Sin embargo yo no iba a eso, iba no tan solo recordar, sino también señalar que Darío Prieto, en su semblanza de “Incómodos”, habla del profundo anti-intelectualismo de la sociedad yanqui del tiempo de Baldwin; un anti-intelectualismo que, disfrazado de igualitarismo y de rechazo de las élites, consigue infravalorar los logros intelectuales y artísticos a favor de los éxitos económicos, por decirlo con las mismas palabras que él lo dice.
¿Será este anti-intelectualismo que padeció Baldwin en su tiempo, el mismo que está padeciendo ahora la sociedad en la que vivimos los españoles? Este para mi injustificado y perenne afán de hacerlo todo “rentable” que nos invade habrá nacido, un suponer, de un inefable odio hacia todo lo que suene a cultura, hacia todo lo que suene a ilustración, hacia todo lo que pueda significar prevalencia de un sistema de valores en el que lo último que se le ocurriría repetir a nadie sería aquello de “menos latín y más deporte” pronunciado que fue en su día por aquel inefable ministro secretario general del Movimiento, nacido en Cabra, conocido como “la sonrisa del Régimen” y llamado José Solís Ruiz? Ustedes dirán.. 

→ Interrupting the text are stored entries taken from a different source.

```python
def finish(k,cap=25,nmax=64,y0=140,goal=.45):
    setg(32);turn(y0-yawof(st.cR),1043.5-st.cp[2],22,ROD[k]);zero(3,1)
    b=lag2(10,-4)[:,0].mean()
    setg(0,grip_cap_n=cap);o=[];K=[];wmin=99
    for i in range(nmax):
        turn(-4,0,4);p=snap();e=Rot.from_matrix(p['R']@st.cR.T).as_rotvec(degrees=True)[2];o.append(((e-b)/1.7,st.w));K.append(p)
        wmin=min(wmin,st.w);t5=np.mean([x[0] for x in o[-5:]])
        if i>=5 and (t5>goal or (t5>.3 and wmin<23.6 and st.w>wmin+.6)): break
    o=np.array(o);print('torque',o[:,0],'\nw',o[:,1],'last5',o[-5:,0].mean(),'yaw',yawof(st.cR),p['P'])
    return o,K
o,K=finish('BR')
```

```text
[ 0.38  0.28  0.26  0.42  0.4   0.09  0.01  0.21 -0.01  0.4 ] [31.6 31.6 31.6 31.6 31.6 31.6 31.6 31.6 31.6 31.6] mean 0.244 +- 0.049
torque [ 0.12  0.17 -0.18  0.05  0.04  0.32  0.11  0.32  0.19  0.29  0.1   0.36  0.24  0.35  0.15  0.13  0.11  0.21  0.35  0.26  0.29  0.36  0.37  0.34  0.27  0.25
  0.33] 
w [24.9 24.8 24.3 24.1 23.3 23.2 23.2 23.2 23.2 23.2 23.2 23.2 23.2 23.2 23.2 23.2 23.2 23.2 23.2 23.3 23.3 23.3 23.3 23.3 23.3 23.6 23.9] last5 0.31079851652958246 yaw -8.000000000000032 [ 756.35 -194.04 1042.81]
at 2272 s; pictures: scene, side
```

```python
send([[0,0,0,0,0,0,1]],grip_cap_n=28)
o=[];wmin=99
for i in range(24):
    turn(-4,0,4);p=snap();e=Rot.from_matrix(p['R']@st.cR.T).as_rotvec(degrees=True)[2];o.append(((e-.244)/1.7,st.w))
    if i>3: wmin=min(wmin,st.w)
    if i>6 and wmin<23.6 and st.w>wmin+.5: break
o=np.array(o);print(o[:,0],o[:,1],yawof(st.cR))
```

El latín y el deporte no están reñidos en absoluto, pero si uno sigue por esa senda, una vez abierta, se va a encontrar indefectiblemente con que la Sanidad va haber que hacerla rentable, la Educación va a haber que hacerla rentable y, a nuestros científicos e investigadores, va a haber que dotarlos de la imprescindible “movilidad exterior” que los traslade al extranjero de modo que este país acabe siendo el paradigma de las diversas concepciones del “Sálvame”, del “Sálvame Naranja” y del “Sálvame de Luxe”
La Sanidad, la Educación no tienen por qué ser rentables, es suficiente con que sean eficaces. ¿Cuál es la rentabilidad de la Cultura? ¿Qué cultura es la que tiene que ser rentabilizada? Este país no sería el que es sin el barroco de la fachada del Obradoiro, sin el románico o sin los pazos; tampoco sin Cunqueiro o Valle –Inclán, sin Blanco Amor o Parada Justel; sin Xaime Quessada o Ramón Otero Pedrayo, Vicente Risco o el Plan Marisquero de Galicia,; por supuesto que tampoco sin Amancio Ortega o la familia Teijeiro, sin Franqueira o Barrié de la Maza y sin tantos y tantos otros. Aquí no sobra nadie y todos, absolutamente todos, somos necesarios, desde el primero hasta el último. Incluso hasta el último nombre del nomenclátor cultural. Por eso se equivocan aquellos que disfrazan de igualitarismo y rechazo de las élites su larvado anti-intelectualismo. Lo hagan desde la izquierda o lo lleven a cabo desde esa derecha que nunca se encontró a gusto entre intelectuales y gentes de la cultura.